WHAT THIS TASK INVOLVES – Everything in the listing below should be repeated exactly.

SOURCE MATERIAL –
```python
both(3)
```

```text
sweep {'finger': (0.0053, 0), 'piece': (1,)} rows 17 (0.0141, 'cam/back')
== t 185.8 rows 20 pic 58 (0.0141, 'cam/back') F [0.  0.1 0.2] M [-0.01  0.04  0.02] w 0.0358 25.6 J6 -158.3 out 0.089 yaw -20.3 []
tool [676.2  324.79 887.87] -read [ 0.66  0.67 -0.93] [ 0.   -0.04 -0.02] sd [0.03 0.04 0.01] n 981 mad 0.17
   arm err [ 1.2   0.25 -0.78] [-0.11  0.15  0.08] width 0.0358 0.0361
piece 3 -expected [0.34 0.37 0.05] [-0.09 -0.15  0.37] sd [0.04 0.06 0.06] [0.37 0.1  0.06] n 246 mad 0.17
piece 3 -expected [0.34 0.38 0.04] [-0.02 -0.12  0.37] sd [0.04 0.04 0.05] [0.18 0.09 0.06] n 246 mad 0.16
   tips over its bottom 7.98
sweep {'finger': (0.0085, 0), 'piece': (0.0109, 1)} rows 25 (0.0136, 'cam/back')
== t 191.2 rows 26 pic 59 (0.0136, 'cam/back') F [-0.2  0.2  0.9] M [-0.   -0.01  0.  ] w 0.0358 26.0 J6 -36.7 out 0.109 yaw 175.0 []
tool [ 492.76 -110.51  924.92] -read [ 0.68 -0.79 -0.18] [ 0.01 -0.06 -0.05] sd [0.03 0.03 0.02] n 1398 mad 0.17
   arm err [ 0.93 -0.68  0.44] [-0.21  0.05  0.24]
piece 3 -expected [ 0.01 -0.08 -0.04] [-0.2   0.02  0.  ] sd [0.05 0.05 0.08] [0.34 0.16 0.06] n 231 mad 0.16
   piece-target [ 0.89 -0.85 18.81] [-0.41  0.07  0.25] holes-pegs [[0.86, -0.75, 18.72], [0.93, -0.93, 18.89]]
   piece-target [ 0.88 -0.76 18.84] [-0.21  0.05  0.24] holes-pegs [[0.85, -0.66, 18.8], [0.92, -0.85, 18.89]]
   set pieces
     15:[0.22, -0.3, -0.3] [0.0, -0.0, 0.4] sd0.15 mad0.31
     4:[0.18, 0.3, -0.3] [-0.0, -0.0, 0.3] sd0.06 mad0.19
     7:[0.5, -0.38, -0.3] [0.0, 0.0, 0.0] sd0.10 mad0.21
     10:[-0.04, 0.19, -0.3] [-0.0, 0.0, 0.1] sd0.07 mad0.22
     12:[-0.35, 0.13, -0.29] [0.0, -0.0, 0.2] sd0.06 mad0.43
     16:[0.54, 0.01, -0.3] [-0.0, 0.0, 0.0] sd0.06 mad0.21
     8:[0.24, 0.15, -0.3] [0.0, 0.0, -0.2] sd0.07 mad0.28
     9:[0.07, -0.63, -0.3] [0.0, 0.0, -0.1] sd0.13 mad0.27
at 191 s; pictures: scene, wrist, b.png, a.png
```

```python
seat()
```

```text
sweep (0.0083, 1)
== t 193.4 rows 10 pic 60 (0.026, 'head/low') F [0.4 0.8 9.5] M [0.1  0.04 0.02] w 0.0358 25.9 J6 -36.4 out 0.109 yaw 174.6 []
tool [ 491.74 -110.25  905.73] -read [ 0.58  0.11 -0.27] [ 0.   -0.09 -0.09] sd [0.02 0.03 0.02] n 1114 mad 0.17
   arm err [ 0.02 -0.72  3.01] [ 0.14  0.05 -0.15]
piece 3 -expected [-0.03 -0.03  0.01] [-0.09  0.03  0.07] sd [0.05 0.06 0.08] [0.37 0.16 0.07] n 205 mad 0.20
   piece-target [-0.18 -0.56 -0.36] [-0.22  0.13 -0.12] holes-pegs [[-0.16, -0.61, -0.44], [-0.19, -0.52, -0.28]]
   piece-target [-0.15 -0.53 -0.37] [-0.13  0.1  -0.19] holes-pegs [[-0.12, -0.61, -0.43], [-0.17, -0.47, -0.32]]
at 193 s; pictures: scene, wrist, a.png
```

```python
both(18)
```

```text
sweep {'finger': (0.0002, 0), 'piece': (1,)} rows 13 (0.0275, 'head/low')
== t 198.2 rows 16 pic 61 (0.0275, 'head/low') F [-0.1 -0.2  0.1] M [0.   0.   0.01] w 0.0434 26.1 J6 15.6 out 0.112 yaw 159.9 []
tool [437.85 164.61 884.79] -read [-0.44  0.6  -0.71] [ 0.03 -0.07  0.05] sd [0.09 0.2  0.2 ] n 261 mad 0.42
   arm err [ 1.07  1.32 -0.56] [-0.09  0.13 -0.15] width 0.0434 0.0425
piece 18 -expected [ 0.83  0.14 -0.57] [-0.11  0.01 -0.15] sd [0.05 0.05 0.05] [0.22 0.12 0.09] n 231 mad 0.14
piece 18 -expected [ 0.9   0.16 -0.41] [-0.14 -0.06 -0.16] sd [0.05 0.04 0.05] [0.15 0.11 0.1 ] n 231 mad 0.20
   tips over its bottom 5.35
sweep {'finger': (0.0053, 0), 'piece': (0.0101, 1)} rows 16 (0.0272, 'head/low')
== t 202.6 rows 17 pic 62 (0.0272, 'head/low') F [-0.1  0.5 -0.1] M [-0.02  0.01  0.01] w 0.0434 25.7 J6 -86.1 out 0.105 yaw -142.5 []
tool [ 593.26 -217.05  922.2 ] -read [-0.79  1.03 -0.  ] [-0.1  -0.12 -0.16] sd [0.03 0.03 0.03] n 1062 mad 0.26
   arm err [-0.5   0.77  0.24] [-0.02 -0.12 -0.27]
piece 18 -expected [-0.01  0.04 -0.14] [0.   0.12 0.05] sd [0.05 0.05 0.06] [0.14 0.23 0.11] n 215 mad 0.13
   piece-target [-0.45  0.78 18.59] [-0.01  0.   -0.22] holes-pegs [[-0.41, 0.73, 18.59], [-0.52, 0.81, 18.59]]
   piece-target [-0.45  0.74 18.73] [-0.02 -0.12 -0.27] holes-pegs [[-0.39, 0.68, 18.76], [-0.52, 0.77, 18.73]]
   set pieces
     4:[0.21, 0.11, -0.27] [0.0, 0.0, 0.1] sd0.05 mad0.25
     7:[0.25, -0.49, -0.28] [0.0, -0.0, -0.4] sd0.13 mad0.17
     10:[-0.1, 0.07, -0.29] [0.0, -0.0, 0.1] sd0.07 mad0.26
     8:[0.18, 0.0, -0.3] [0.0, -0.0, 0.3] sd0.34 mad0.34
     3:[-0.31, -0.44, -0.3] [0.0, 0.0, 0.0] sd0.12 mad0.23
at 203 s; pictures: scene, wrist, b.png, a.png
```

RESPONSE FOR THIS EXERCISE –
```python
both(3)
```

```text
sweep {'finger': (0.0053, 0), 'piece': (1,)} rows 17 (0.0141, 'cam/back')
== t 185.8 rows 20 pic 58 (0.0141, 'cam/back') F [0.  0.1 0.2] M [-0.01  0.04  0.02] w 0.0358 25.6 J6 -158.3 out 0.089 yaw -20.3 []
tool [676.2  324.79 887.87] -read [ 0.66  0.67 -0.93] [ 0.   -0.04 -0.02] sd [0.03 0.04 0.01] n 981 mad 0.17
   arm err [ 1.2   0.25 -0.78] [-0.11  0.15  0.08] width 0.0358 0.0361
piece 3 -expected [0.34 0.37 0.05] [-0.09 -0.15  0.37] sd [0.04 0.06 0.06] [0.37 0.1  0.06] n 246 mad 0.17
piece 3 -expected [0.34 0.38 0.04] [-0.02 -0.12  0.37] sd [0.04 0.04 0.05] [0.18 0.09 0.06] n 246 mad 0.16
   tips over its bottom 7.98
sweep {'finger': (0.0085, 0), 'piece': (0.0109, 1)} rows 25 (0.0136, 'cam/back')
== t 191.2 rows 26 pic 59 (0.0136, 'cam/back') F [-0.2  0.2  0.9] M [-0.   -0.01  0.  ] w 0.0358 26.0 J6 -36.7 out 0.109 yaw 175.0 []
tool [ 492.76 -110.51  924.92] -read [ 0.68 -0.79 -0.18] [ 0.01 -0.06 -0.05] sd [0.03 0.03 0.02] n 1398 mad 0.17
   arm err [ 0.93 -0.68  0.44] [-0.21  0.05  0.24]
piece 3 -expected [ 0.01 -0.08 -0.04] [-0.2   0.02  0.  ] sd [0.05 0.05 0.08] [0.34 0.16 0.06] n 231 mad 0.16
   piece-target [ 0.89 -0.85 18.81] [-0.41  0.07  0.25] holes-pegs [[0.86, -0.75, 18.72], [0.93, -0.93, 18.89]]
   piece-target [ 0.88 -0.76 18.84] [-0.21  0.05  0.24] holes-pegs [[0.85, -0.66, 18.8], [0.92, -0.85, 18.89]]
   set pieces
     15:[0.22, -0.3, -0.3] [0.0, -0.0, 0.4] sd0.15 mad0.31
     4:[0.18, 0.3, -0.3] [-0.0, -0.0, 0.3] sd0.06 mad0.19
     7:[0.5, -0.38, -0.3] [0.0, 0.0, 0.0] sd0.10 mad0.21
     10:[-0.04, 0.19, -0.3] [-0.0, 0.0, 0.1] sd0.07 mad0.22
     12:[-0.35, 0.13, -0.29] [0.0, -0.0, 0.2] sd0.06 mad0.43
     16:[0.54, 0.01, -0.3] [-0.0, 0.0, 0.0] sd0.06 mad0.21
     8:[0.24, 0.15, -0.3] [0.0, 0.0, -0.2] sd0.07 mad0.28
     9:[0.07, -0.63, -0.3] [0.0, 0.0, -0.1] sd0.13 mad0.27
at 191 s; pictures: scene, wrist, b.png, a.png
```

```python
seat()
```

```text
sweep (0.0083, 1)
== t 193.4 rows 10 pic 60 (0.026, 'head/low') F [0.4 0.8 9.5] M [0.1  0.04 0.02] w 0.0358 25.9 J6 -36.4 out 0.109 yaw 174.6 []
tool [ 491.74 -110.25  905.73] -read [ 0.58  0.11 -0.27] [ 0.   -0.09 -0.09] sd [0.02 0.03 0.02] n 1114 mad 0.17
   arm err [ 0.02 -0.72  3.01] [ 0.14  0.05 -0.15]
piece 3 -expected [-0.03 -0.03  0.01] [-0.09  0.03  0.07] sd [0.05 0.06 0.08] [0.37 0.16 0.07] n 205 mad 0.20
   piece-target [-0.18 -0.56 -0.36] [-0.22  0.13 -0.12] holes-pegs [[-0.16, -0.61, -0.44], [-0.19, -0.52, -0.28]]
   piece-target [-0.15 -0.53 -0.37] [-0.13  0.1  -0.19] holes-pegs [[-0.12, -0.61, -0.43], [-0.17, -0.47, -0.32]]
at 193 s; pictures: scene, wrist, a.png
```

```python
both(18)
```

```text
sweep {'finger': (0.0002, 0), 'piece': (1,)} rows 13 (0.0275, 'head/low')
== t 198.2 rows 16 pic 61 (0.0275, 'head/low') F [-0.1 -0.2  0.1] M [0.   0.   0.01] w 0.0434 26.1 J6 15.6 out 0.112 yaw 159.9 []
tool [437.85 164.61 884.79] -read [-0.44  0.6  -0.71] [ 0.03 -0.07  0.05] sd [0.09 0.2  0.2 ] n 261 mad 0.42
   arm err [ 1.07  1.32 -0.56] [-0.09  0.13 -0.15] width 0.0434 0.0425
piece 18 -expected [ 0.83  0.14 -0.57] [-0.11  0.01 -0.15] sd [0.05 0.05 0.05] [0.22 0.12 0.09] n 231 mad 0.14
piece 18 -expected [ 0.9   0.16 -0.41] [-0.14 -0.06 -0.16] sd [0.05 0.04 0.05] [0.15 0.11 0.1 ] n 231 mad 0.20
   tips over its bottom 5.35
sweep {'finger': (0.0053, 0), 'piece': (0.0101, 1)} rows 16 (0.0272, 'head/low')
== t 202.6 rows 17 pic 62 (0.0272, 'head/low') F [-0.1  0.5 -0.1] M [-0.02  0.01  0.01] w 0.0434 25.7 J6 -86.1 out 0.105 yaw -142.5 []
tool [ 593.26 -217.05  922.2 ] -read [-0.79  1.03 -0.  ] [-0.1  -0.12 -0.16] sd [0.03 0.03 0.03] n 1062 mad 0.26
   arm err [-0.5   0.77  0.24] [-0.02 -0.12 -0.27]
piece 18 -expected [-0.01  0.04 -0.14] [0.   0.12 0.05] sd [0.05 0.05 0.06] [0.14 0.23 0.11] n 215 mad 0.13
   piece-target [-0.45  0.78 18.59] [-0.01  0.   -0.22] holes-pegs [[-0.41, 0.73, 18.59], [-0.52, 0.81, 18.59]]
   piece-target [-0.45  0.74 18.73] [-0.02 -0.12 -0.27] holes-pegs [[-0.39, 0.68, 18.76], [-0.52, 0.77, 18.73]]
   set pieces
     4:[0.21, 0.11, -0.27] [0.0, 0.0, 0.1] sd0.05 mad0.25
     7:[0.25, -0.49, -0.28] [0.0, -0.0, -0.4] sd0.13 mad0.17
     10:[-0.1, 0.07, -0.29] [0.0, -0.0, 0.1] sd0.07 mad0.26
     8:[0.18, 0.0, -0.3] [0.0, -0.0, 0.3] sd0.34 mad0.34
     3:[-0.31, -0.44, -0.3] [0.0, 0.0, 0.0] sd0.12 mad0.23
at 203 s; pictures: scene, wrist, b.png, a.png
```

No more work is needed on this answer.